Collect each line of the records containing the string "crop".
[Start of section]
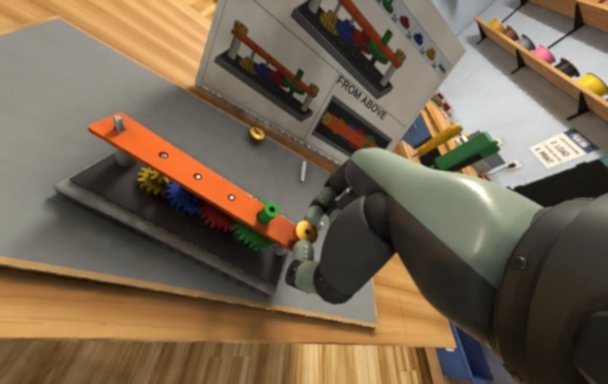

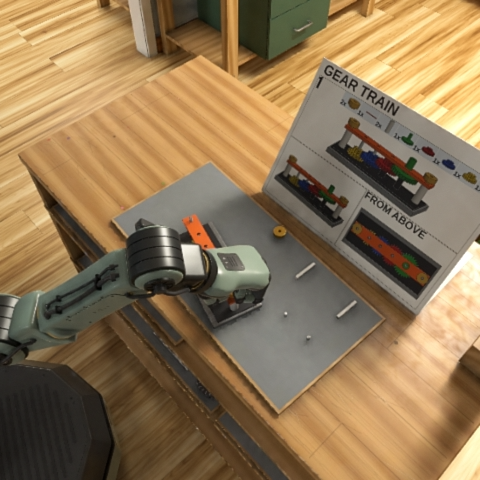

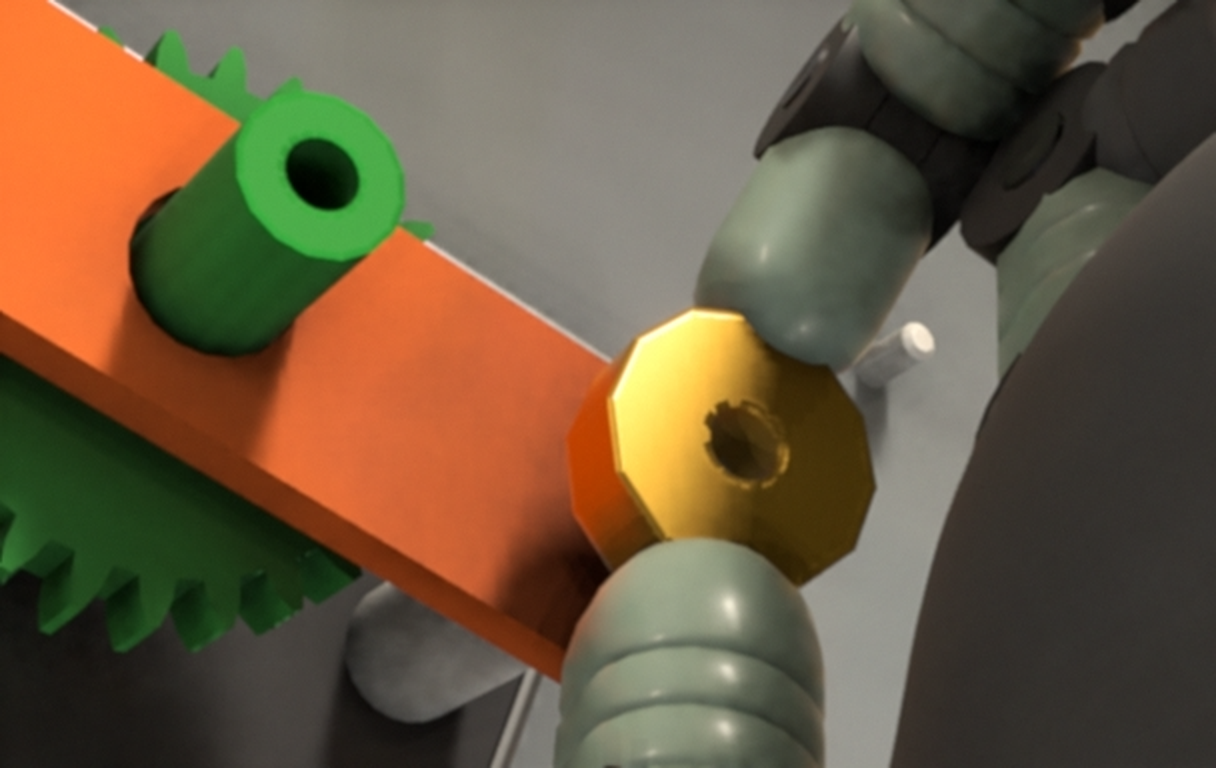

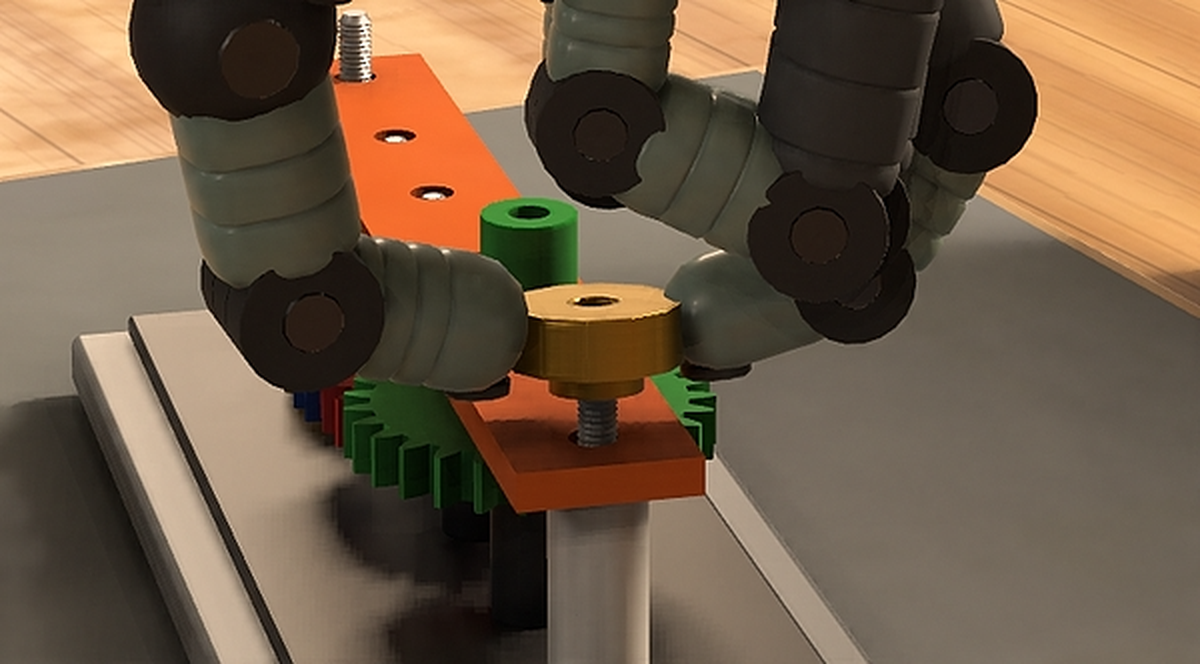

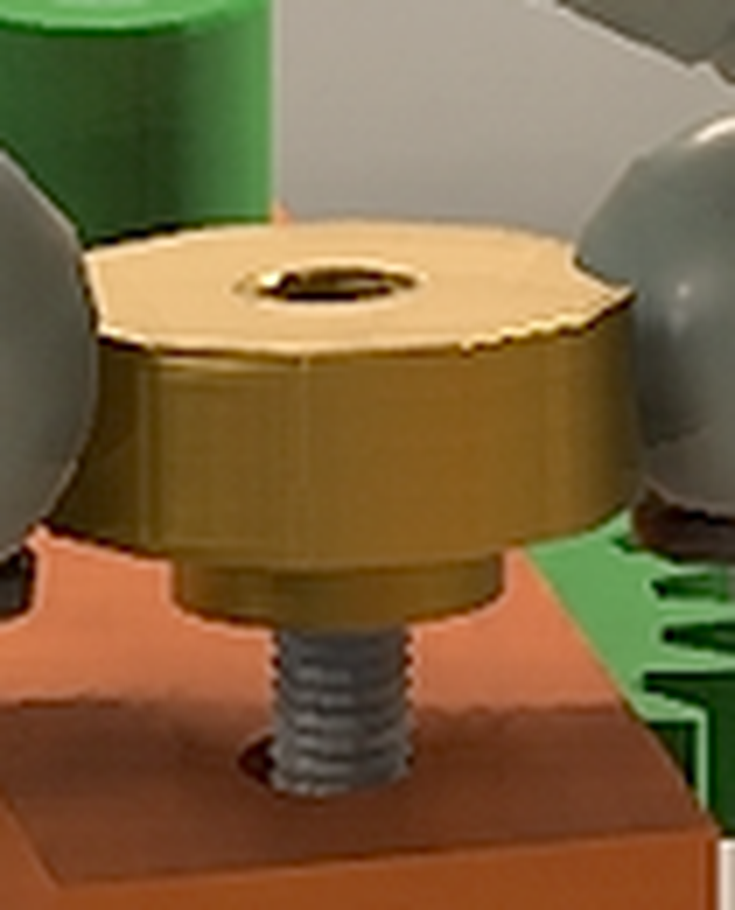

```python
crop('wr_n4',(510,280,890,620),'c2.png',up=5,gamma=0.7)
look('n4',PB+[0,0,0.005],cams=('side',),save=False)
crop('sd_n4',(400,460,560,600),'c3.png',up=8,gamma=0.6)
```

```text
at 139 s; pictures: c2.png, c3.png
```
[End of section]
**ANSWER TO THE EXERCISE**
crop('wr_n4',(510,280,890,620),'c2.png',up=5,gamma=0.7)
crop('sd_n4',(400,460,560,600),'c3.png',up=8,gamma=0.6)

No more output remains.